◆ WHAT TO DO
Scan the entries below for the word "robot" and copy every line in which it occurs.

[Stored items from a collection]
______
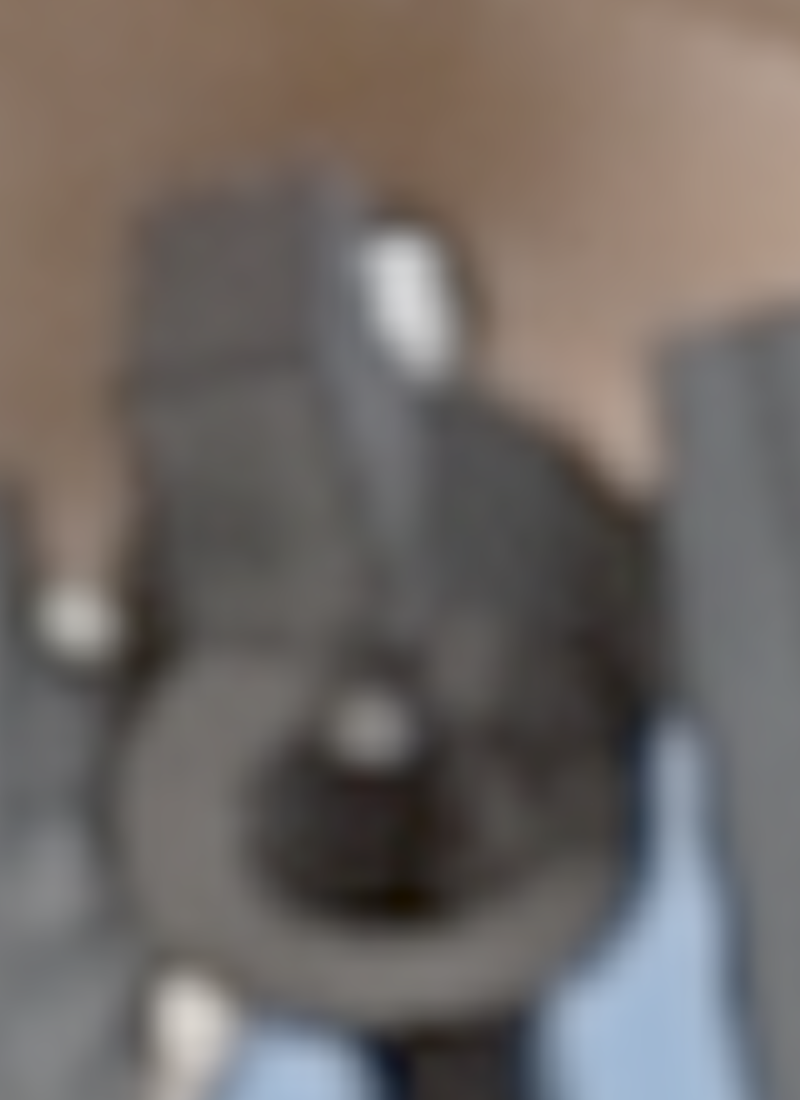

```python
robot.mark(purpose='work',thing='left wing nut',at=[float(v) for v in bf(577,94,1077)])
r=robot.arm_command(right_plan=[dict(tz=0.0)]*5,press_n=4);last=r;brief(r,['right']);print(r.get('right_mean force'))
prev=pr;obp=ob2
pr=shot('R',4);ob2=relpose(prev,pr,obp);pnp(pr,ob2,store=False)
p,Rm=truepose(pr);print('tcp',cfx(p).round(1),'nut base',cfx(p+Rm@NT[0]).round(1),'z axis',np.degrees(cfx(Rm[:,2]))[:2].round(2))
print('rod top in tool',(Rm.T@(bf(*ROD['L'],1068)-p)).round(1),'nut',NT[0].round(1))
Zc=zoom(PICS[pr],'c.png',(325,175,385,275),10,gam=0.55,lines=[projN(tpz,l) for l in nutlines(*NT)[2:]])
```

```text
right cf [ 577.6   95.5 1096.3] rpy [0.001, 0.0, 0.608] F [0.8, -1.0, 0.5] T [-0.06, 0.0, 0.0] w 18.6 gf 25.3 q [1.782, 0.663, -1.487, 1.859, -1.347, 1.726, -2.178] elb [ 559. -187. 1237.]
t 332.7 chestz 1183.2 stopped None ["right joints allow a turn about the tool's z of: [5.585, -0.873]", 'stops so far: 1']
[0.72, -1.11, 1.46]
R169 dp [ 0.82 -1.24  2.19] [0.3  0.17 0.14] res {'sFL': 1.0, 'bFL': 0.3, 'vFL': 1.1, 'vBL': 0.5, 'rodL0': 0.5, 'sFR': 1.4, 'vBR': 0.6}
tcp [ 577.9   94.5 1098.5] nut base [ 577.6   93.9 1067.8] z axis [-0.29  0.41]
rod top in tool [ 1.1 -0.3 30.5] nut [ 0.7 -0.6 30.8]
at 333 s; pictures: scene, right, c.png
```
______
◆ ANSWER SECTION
robot.mark(purpose='work',thing='left wing nut',at=[float(v) for v in bf(577,94,1077)])
r=robot.arm_command(right_plan=[dict(tz=0.0)]*5,press_n=4);last=r;brief(r,['right']);print(r.get('right_mean force'))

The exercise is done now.